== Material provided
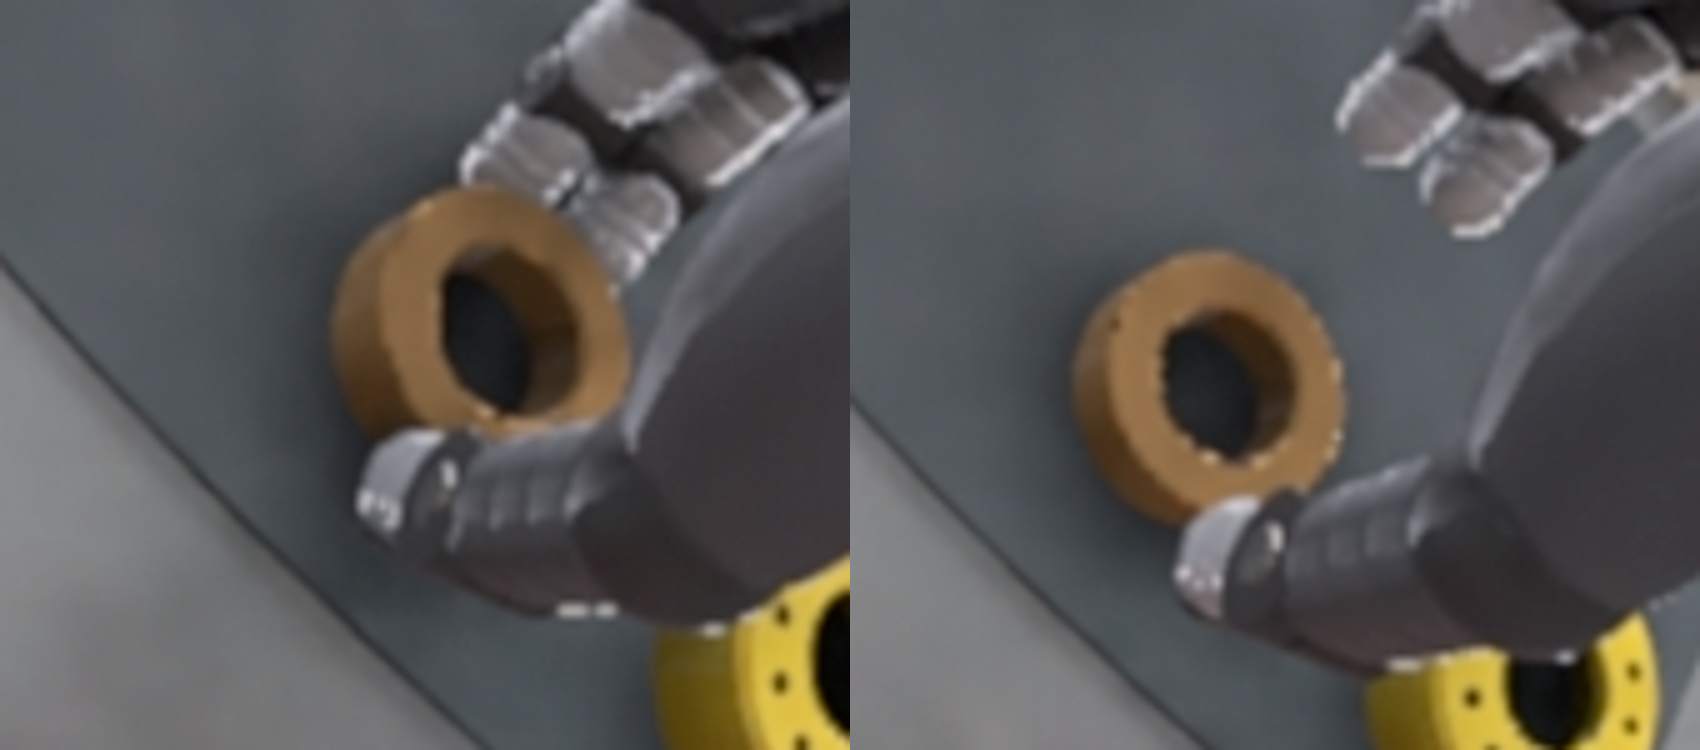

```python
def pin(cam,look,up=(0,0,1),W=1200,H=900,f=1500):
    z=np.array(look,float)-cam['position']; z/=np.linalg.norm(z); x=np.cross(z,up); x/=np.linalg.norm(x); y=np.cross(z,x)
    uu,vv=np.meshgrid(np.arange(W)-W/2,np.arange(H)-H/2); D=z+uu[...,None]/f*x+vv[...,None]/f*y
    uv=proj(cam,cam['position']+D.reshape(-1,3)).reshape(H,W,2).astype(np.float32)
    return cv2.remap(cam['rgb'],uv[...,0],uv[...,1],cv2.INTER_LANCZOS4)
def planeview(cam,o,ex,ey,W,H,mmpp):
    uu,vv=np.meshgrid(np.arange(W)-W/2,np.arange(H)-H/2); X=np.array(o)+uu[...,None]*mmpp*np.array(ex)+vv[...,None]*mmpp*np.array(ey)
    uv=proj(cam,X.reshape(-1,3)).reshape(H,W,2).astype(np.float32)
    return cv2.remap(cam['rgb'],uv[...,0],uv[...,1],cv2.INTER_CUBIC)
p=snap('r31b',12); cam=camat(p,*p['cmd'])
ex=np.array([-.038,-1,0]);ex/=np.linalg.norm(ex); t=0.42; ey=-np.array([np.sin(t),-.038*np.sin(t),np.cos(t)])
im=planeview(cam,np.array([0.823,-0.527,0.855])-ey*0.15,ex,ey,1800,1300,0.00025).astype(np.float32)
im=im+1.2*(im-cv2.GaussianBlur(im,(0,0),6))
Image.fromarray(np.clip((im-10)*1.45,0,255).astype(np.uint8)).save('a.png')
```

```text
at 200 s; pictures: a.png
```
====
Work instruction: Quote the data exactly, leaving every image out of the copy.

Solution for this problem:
```python
def pin(cam,look,up=(0,0,1),W=1200,H=900,f=1500):
    z=np.array(look,float)-cam['position']; z/=np.linalg.norm(z); x=np.cross(z,up); x/=np.linalg.norm(x); y=np.cross(z,x)
    uu,vv=np.meshgrid(np.arange(W)-W/2,np.arange(H)-H/2); D=z+uu[...,None]/f*x+vv[...,None]/f*y
    uv=proj(cam,cam['position']+D.reshape(-1,3)).reshape(H,W,2).astype(np.float32)
    return cv2.remap(cam['rgb'],uv[...,0],uv[...,1],cv2.INTER_LANCZOS4)
def planeview(cam,o,ex,ey,W,H,mmpp):
    uu,vv=np.meshgrid(np.arange(W)-W/2,np.arange(H)-H/2); X=np.array(o)+uu[...,None]*mmpp*np.array(ex)+vv[...,None]*mmpp*np.array(ey)
    uv=proj(cam,X.reshape(-1,3)).reshape(H,W,2).astype(np.float32)
    return cv2.remap(cam['rgb'],uv[...,0],uv[...,1],cv2.INTER_CUBIC)
p=snap('r31b',12); cam=camat(p,*p['cmd'])
ex=np.array([-.038,-1,0]);ex/=np.linalg.norm(ex); t=0.42; ey=-np.array([np.sin(t),-.038*np.sin(t),np.cos(t)])
im=planeview(cam,np.array([0.823,-0.527,0.855])-ey*0.15,ex,ey,1800,1300,0.00025).astype(np.float32)
im=im+1.2*(im-cv2.GaussianBlur(im,(0,0),6))
Image.fromarray(np.clip((im-10)*1.45,0,255).astype(np.uint8)).save('a.png')
```

```text
at 200 s; pictures: a.png
```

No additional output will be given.